Mis à jour le 19/08/2016 à 05:14 Publié le 19/08/2016 à 05:14
Carrillo, Glik et Silva remercient les 200 supporters qui ont fait le déplacement.

Carrillo, Glik et Silva remercient les 200 supporters qui ont fait le déplacement. Epa/Maxppp

Monaco a le sourire

Conscients d'avoir marqué les esprits au Madrigal, les Monégasques attendent le match retour de mardi au stade Louis-II avec sérénité. Sans pour autant crier victoire trop vite

Comme à son habitude, Danijel Subasic est arrivé en dernier en zone mixte. Comme à son habitude, le portier croate s'est arrêté pour débriefer son match malgré les pressions d'un membre du staff.
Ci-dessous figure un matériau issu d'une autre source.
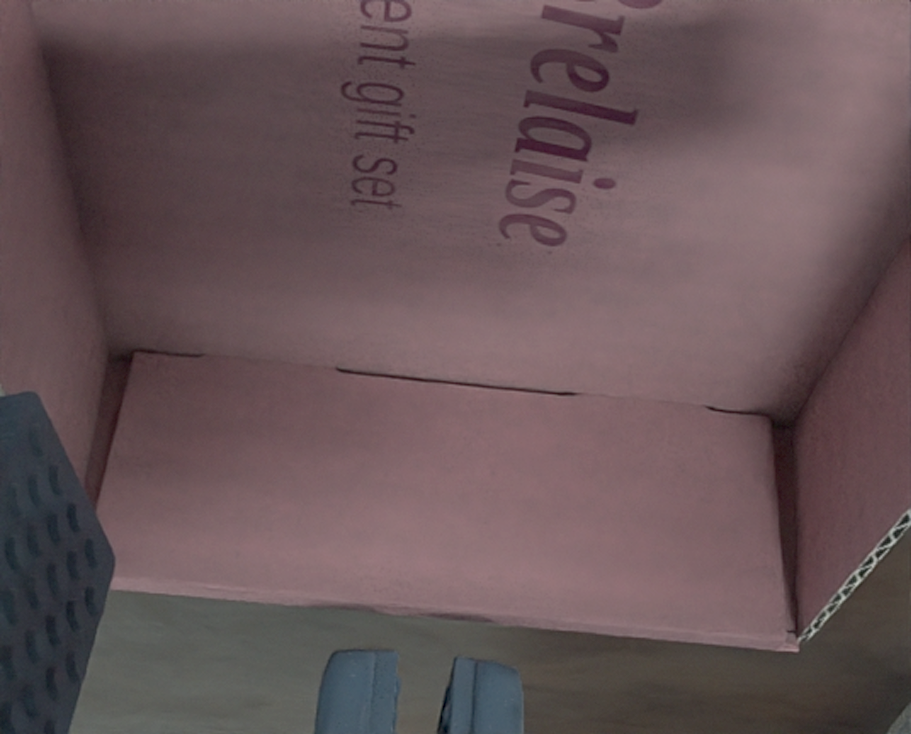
Un avion à prendre.

« On est allé chercher la victoire, c'est vraiment une très bonne chose. Sur la fin, Villarreal a poussé mais on a su rester en bloc », lâche le portier croate qui a vécu, globalement, une soirée tranquille. Il faut dire que les Monégasques se sont mis dans le sens de la marche après 120 secondes de jeu et ce penalty transformé par Fabinho.
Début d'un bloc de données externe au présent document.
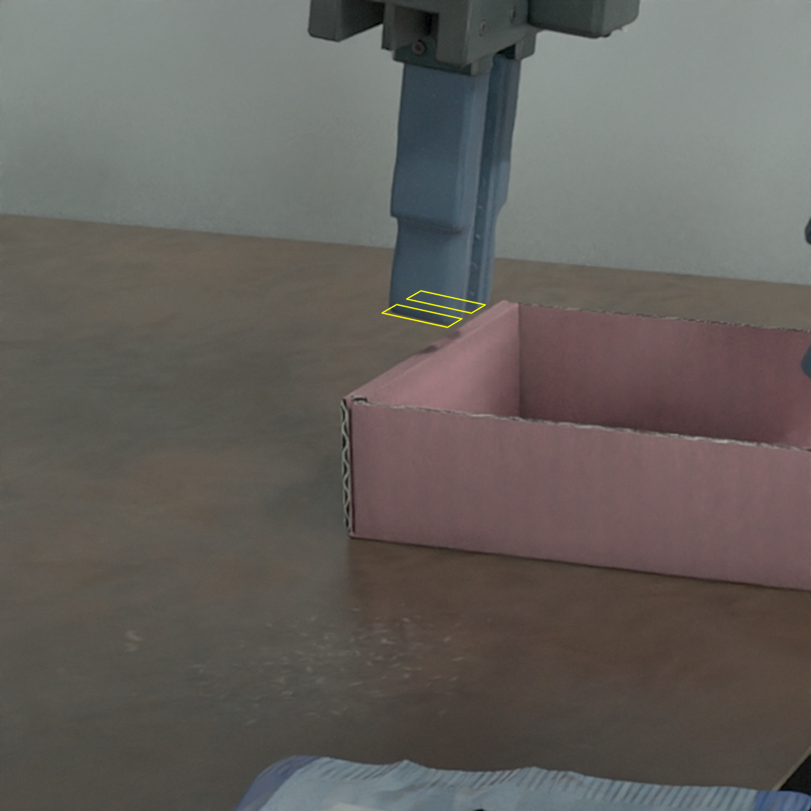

« On a bien commencé et on a la chance de marquer très vite », rembobine Bernardo Silva. Et face à un adversaire qui jouait son premier match officiel de la saison, amputé de la moitié de ses titulaires, il n'en fallait pas beaucoup plus pour prendre un ascendant psychologique presque décisif.

Bizarrement, Monaco va quand même se faire des petites frayeurs.
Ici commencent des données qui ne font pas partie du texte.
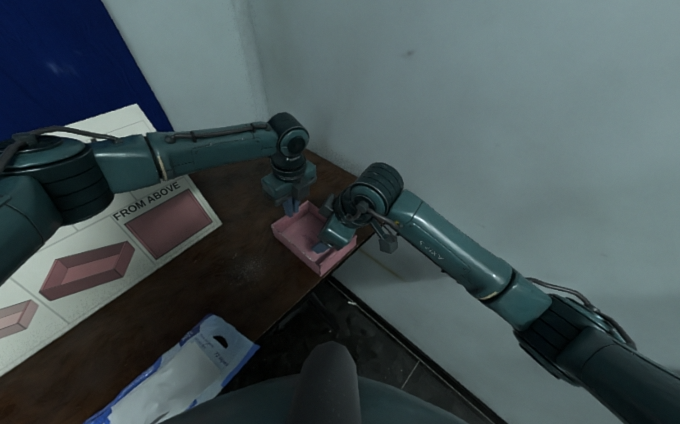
« On ne la voit pas arriver cette égalisation. De l'intérieur, on a la sensation que le but de Pato est largement évitable, analyse Tiémoué Bakayoko. On les laisse revenir dans le match, c'est dommage de leur avoir donné cette possibilité. »

Cela dit, l'an dernier, Monaco aurait sans doute craqué après l'égalisation, preuve que l'équipe a muri. D'ailleurs, c'est au plus fort de la domination espagnole, en seconde période, que Silva plante le but vainqueur. Tout sauf un hasard.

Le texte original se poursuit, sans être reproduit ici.